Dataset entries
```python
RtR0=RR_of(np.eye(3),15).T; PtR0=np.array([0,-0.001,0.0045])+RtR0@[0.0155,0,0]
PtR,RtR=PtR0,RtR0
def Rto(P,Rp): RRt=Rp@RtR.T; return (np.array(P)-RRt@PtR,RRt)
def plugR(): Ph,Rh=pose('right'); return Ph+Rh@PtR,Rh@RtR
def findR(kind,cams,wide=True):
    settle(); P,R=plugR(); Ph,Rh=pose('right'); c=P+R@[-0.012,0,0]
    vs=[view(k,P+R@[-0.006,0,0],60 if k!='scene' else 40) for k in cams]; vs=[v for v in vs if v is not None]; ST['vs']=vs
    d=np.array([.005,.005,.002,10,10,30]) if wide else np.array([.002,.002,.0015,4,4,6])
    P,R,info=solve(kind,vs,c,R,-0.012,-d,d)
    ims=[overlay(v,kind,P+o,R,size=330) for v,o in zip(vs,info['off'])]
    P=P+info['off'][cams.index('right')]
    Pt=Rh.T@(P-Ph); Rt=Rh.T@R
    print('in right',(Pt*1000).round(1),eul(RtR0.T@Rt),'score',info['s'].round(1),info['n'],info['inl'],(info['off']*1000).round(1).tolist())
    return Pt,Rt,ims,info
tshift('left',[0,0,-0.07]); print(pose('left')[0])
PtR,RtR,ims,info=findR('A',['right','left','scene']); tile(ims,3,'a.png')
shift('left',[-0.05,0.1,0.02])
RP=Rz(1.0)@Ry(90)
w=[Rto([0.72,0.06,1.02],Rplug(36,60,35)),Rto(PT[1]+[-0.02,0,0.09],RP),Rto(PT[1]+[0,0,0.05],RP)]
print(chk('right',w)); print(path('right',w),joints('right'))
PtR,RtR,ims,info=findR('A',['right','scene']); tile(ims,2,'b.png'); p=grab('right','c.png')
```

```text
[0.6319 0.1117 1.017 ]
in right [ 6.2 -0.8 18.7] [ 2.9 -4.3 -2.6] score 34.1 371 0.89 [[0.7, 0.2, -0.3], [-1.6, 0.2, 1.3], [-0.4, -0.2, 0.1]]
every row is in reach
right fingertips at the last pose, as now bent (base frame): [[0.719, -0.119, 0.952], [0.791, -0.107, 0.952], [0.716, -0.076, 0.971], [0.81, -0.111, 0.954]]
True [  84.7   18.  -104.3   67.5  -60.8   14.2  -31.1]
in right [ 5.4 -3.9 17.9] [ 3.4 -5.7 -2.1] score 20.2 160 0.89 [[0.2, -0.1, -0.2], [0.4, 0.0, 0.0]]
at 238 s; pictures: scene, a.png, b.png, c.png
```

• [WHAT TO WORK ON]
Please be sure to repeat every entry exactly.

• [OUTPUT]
```python
RtR0=RR_of(np.eye(3),15).T; PtR0=np.array([0,-0.001,0.0045])+RtR0@[0.0155,0,0]
PtR,RtR=PtR0,RtR0
def Rto(P,Rp): RRt=Rp@RtR.T; return (np.array(P)-RRt@PtR,RRt)
def plugR(): Ph,Rh=pose('right'); return Ph+Rh@PtR,Rh@RtR
def findR(kind,cams,wide=True):
    settle(); P,R=plugR(); Ph,Rh=pose('right'); c=P+R@[-0.012,0,0]
    vs=[view(k,P+R@[-0.006,0,0],60 if k!='scene' else 40) for k in cams]; vs=[v for v in vs if v is not None]; ST['vs']=vs
    d=np.array([.005,.005,.002,10,10,30]) if wide else np.array([.002,.002,.0015,4,4,6])
    P,R,info=solve(kind,vs,c,R,-0.012,-d,d)
    ims=[overlay(v,kind,P+o,R,size=330) for v,o in zip(vs,info['off'])]
    P=P+info['off'][cams.index('right')]
    Pt=Rh.T@(P-Ph); Rt=Rh.T@R
    print('in right',(Pt*1000).round(1),eul(RtR0.T@Rt),'score',info['s'].round(1),info['n'],info['inl'],(info['off']*1000).round(1).tolist())
    return Pt,Rt,ims,info
tshift('left',[0,0,-0.07]); print(pose('left')[0])
PtR,RtR,ims,info=findR('A',['right','left','scene']); tile(ims,3,'a.png')
shift('left',[-0.05,0.1,0.02])
RP=Rz(1.0)@Ry(90)
w=[Rto([0.72,0.06,1.02],Rplug(36,60,35)),Rto(PT[1]+[-0.02,0,0.09],RP),Rto(PT[1]+[0,0,0.05],RP)]
print(chk('right',w)); print(path('right',w),joints('right'))
PtR,RtR,ims,info=findR('A',['right','scene']); tile(ims,2,'b.png'); p=grab('right','c.png')
```

```text
[0.6319 0.1117 1.017 ]
in right [ 6.2 -0.8 18.7] [ 2.9 -4.3 -2.6] score 34.1 371 0.89 [[0.7, 0.2, -0.3], [-1.6, 0.2, 1.3], [-0.4, -0.2, 0.1]]
every row is in reach
right fingertips at the last pose, as now bent (base frame): [[0.719, -0.119, 0.952], [0.791, -0.107, 0.952], [0.716, -0.076, 0.971], [0.81, -0.111, 0.954]]
True [  84.7   18.  -104.3   67.5  -60.8   14.2  -31.1]
in right [ 5.4 -3.9 17.9] [ 3.4 -5.7 -2.1] score 20.2 160 0.89 [[0.2, -0.1, -0.2], [0.4, 0.0, 0.0]]
at 238 s; pictures: scene, a.png, b.png, c.png
```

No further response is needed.